🤖 AI Summary
Existing approaches struggle to effectively model the fine-grained semantic relationships and inherent hierarchical structures between visual semantics and neural responses within Euclidean space. This work proposes the first application of hyperbolic geometry to visual–neural mapping by introducing a Lorentz-model-based hyperbolic joint embedding framework. Leveraging the negative curvature of hyperbolic space as an inductive bias, the method aligns cross-subject fMRI responses with image semantics in a shared hyperbolic manifold through geodesic distance optimization.

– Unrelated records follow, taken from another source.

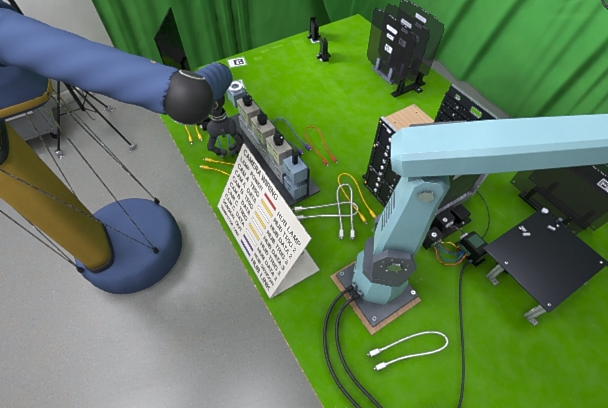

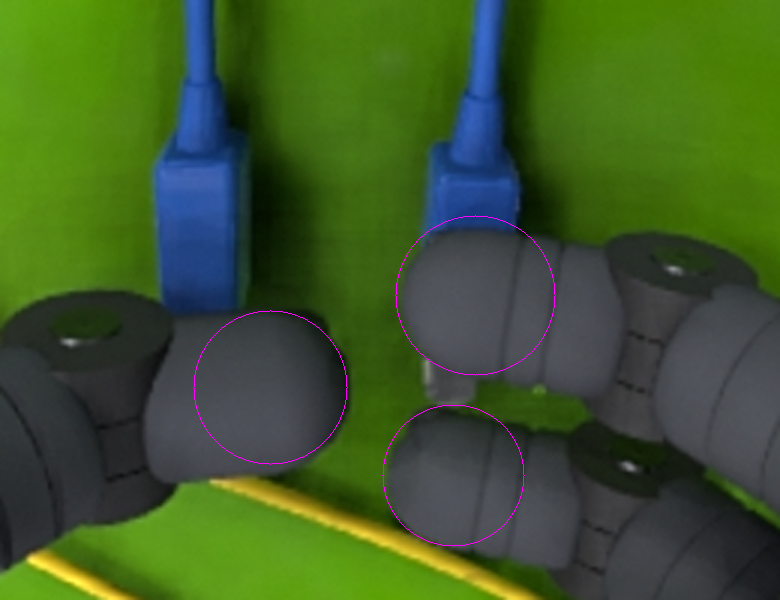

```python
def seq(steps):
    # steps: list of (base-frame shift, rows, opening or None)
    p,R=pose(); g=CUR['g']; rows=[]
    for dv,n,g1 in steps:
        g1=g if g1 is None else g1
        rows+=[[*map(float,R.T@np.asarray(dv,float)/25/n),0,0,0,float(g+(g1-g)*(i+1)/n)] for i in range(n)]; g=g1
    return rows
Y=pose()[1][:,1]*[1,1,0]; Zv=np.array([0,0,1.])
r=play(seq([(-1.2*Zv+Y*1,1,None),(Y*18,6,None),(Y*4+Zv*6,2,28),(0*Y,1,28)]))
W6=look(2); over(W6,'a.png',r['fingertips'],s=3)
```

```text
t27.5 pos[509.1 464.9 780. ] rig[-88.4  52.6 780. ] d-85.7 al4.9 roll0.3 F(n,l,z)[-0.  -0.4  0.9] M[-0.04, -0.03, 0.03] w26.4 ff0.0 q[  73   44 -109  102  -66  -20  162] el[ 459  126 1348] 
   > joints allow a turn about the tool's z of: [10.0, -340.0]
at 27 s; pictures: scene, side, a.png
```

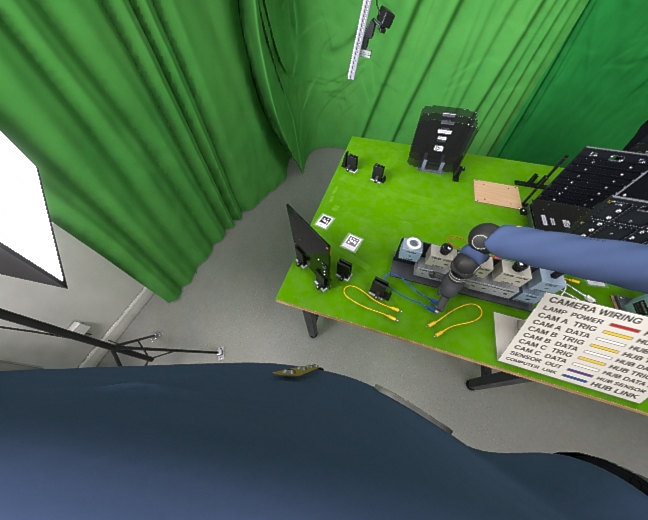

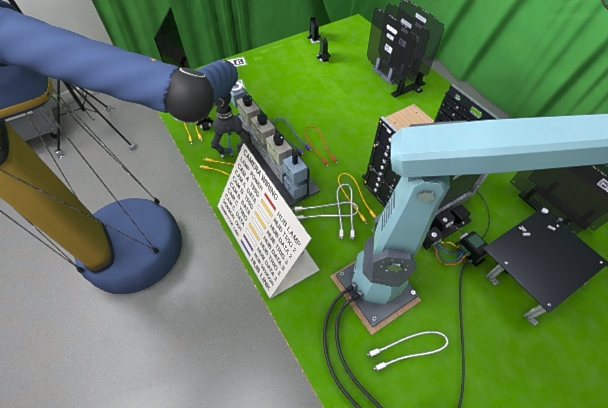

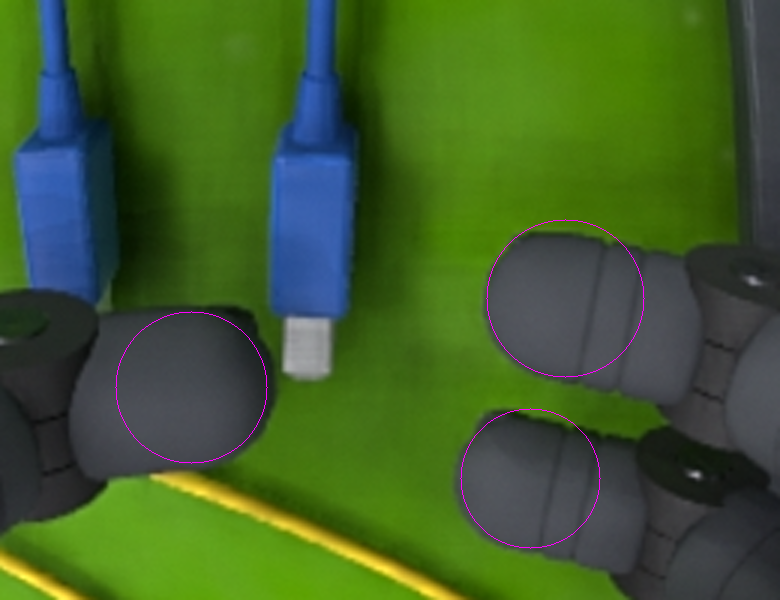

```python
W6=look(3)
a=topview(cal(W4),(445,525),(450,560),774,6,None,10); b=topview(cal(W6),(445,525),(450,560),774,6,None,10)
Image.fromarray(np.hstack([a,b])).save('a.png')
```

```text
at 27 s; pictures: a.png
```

The proposed approach significantly outperforms current state-of-the-art Euclidean methods on both multi-label semantic prediction and cross-modal retrieval tasks, demonstrating the superiority of hyperbolic space for modeling hierarchical cross-modal semantic relationships.
📝 Abstract
Understanding the intricate mappings between visual stimuli and neural responses is a fundamental challenge in cognitive neuroscience. While current approaches predominantly align images and functional magnetic resonance imaging (fMRI) responses in Euclidean space, this geometry often struggles to preserve fine-grained semantic relationships and latent hierarchical structures across visual and neural modalities. To overcome this, we propose HyNeuralMap, a framework that employ hyperbolic Lorentz model to map visual semantics into a shared, cross-subject neural hierarchy. By leveraging the negative curvature of hyperbolic space as an inductive bias, the proposed framework better captures hierarchical semantic organization and cross-subject neural similarities. Specifically, visual and neural embeddings are jointly optimized through hyperbolic geometric alignment, where geodesic distances preserve semantic proximity and hierarchical relationships more effectively than Euclidean embeddings. Experiments demonstrate that HyNeuralMap consistently outperforms state-of-the-art Euclidean baselines in both multi-label semantic prediction and cross-modal retrieval tasks. This confirms hyperbolic geometry's superiority for cross-modal semantic alignment and hierarchical modeling, providing a new avenue for vision-neural representation learning.